One of the less successful visits was by Allen Ginsberg, though even he was favorably impressed with what he found. He wrote of his arrival in early 1965, “Marxist Historical Revolutionary/futility with Wagnerian overtones/lifted my heart.” He was put up, as all the American guests were in those days, at the Havana Riviera, which had a state-of-the-architecture fifties facade. A little footbridge crossed a pond to enter the not very high high-rise hotel with vistas of Havana harbor over the curved shoreline drive, the Malecón, where wild waves broke away and splashed over the wall onto the pavement. From his luxury room he thought, as many had before, that “being treated as a guest is a subtle form of brainwashing.” His first night there, he met three young gay poets who told him of police persecution of homosexuals, beats, and bearded longhairs—unless, of course, they were bearded Fidelistas. They asked Ginsberg to complain to the government, which he did, only to be reassured by officials that it was an incident from the past. Ginsberg, having been persecuted by numerous secret police, including the FBI, remained skeptical.

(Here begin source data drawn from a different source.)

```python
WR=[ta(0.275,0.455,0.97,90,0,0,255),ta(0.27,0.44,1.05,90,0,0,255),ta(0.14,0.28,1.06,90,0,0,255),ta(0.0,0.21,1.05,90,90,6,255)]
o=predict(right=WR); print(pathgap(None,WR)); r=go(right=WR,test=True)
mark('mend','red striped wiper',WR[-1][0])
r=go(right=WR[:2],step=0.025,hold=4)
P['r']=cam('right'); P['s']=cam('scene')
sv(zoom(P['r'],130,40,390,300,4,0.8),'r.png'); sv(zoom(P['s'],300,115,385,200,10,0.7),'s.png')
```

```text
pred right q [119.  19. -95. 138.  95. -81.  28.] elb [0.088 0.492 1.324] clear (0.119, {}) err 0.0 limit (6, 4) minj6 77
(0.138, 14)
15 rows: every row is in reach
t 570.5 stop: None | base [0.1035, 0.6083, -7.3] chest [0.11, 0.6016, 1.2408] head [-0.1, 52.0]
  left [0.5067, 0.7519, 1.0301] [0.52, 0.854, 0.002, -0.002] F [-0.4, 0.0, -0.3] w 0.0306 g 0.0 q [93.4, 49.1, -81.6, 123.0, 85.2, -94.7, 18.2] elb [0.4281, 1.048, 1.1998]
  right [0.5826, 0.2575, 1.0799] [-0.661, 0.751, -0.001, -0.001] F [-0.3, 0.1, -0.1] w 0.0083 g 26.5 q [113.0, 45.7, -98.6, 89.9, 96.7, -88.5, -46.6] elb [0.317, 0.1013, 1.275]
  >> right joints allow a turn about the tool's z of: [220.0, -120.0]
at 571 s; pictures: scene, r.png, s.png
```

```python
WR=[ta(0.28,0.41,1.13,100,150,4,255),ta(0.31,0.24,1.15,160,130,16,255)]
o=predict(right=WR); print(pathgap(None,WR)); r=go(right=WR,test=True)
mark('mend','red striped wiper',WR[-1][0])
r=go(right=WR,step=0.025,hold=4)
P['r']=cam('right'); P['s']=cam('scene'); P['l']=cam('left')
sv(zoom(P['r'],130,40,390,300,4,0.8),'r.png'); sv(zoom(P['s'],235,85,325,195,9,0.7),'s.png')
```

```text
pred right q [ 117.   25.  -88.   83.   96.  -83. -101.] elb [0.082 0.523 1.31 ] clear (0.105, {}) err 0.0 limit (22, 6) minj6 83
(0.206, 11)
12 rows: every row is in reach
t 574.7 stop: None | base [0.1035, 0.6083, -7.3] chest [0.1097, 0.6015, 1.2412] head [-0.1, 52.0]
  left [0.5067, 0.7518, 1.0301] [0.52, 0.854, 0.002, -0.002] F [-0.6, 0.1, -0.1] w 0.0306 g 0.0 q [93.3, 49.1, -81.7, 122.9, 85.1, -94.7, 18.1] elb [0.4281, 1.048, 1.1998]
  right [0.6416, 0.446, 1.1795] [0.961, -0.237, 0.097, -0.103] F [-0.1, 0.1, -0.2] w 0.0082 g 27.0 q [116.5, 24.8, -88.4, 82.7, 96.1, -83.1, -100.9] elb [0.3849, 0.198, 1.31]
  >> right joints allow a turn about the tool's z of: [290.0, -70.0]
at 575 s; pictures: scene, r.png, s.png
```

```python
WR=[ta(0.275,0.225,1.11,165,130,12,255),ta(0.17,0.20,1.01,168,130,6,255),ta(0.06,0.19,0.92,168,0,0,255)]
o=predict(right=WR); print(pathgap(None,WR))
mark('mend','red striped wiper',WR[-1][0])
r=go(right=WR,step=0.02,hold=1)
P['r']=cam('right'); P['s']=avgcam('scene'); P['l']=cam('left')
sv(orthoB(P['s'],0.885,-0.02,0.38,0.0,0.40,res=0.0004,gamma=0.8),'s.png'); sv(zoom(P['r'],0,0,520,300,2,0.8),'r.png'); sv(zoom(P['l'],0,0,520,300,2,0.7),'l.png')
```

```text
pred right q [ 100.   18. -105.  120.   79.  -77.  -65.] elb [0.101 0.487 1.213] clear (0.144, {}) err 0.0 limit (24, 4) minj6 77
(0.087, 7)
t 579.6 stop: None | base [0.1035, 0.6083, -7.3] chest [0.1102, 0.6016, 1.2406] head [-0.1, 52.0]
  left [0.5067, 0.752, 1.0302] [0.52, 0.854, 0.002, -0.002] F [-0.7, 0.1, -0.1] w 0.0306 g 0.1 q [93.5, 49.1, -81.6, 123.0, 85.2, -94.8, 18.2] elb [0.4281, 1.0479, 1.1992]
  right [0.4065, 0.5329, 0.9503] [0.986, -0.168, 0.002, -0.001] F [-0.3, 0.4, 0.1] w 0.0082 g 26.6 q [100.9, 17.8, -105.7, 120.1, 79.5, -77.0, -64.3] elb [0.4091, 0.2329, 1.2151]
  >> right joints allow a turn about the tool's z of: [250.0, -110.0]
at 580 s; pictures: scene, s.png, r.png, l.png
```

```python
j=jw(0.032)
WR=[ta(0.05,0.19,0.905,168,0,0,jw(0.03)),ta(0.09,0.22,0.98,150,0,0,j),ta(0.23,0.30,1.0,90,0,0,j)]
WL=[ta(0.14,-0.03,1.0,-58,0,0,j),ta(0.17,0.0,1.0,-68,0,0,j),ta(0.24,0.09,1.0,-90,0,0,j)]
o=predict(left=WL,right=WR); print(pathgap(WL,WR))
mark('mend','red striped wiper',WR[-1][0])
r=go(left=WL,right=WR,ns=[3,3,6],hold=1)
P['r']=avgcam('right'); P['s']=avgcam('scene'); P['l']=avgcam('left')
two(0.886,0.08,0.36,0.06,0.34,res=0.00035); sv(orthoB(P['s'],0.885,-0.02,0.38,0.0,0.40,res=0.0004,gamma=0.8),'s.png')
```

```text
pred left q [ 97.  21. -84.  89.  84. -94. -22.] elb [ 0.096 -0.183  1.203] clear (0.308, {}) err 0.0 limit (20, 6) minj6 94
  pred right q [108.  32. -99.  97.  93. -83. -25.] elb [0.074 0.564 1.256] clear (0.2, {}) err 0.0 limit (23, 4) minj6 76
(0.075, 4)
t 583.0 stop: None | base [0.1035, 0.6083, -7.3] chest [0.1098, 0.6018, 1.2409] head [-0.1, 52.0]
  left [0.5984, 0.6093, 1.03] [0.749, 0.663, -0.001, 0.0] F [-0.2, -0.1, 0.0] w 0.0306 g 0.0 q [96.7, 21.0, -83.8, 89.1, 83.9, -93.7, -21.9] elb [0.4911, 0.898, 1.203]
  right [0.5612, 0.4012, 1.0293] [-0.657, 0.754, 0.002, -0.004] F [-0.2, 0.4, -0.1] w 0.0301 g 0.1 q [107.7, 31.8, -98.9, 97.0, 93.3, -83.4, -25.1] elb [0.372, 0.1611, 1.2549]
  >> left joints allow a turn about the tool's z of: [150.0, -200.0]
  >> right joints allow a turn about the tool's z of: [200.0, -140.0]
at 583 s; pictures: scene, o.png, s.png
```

He quickly developed a following among young poets, who would show up at his readings and be prevented from entering until Ginsberg insisted. Interviewed by a Cuban reporter, he was asked what he would say to Castro if they could meet. Ginsberg had three points: He would ask him about the police persecution of homosexuals, then he would ask him why marijuana was not legal in Cuba, and last he would propose that opponents of the regime, rather than being executed, be fed hallucinogenic mushrooms and then be given jobs operating the elevators at the Havana Riviera.
“I just shot my mouth off,” the poet later said. “I just continued talking there as I would here in terms of being anti-authoritarian. But my basic feeling there was sympathetic to the revolution.”
The revolution quickly tired of his mouth. Haydée Santamaría told him that he could discuss drugs and homosexuality with high officials, but they could not have him spreading these ideas to the general population. “We have work to do and cannot afford these extra luxuries that impede the senses,” she said of his ideas about free drugs. Like other visitors, Ginsberg remained impressed with the Cuban experiment in building a new society. But the Cubans were not impressed with Ginsberg. The knock on the door finally came at 8:00 A.M. on a morning after he had been out at parties most of the night. A government official with three uniformed guards told him to pack and put him on the next outbound plane, which happened to be going to Czechoslovakia, another country from which he would soon be expelled.
The early months of 1968 were a revolutionary high point for Cuba. The trials of pro-Soviet officials at the beginning of the year appeared to represent a distancing from the Soviet Union, though it was not to last long. Castro seemed more interested in China than in Russia, which, from the point of view of the New Left, was the correct choice.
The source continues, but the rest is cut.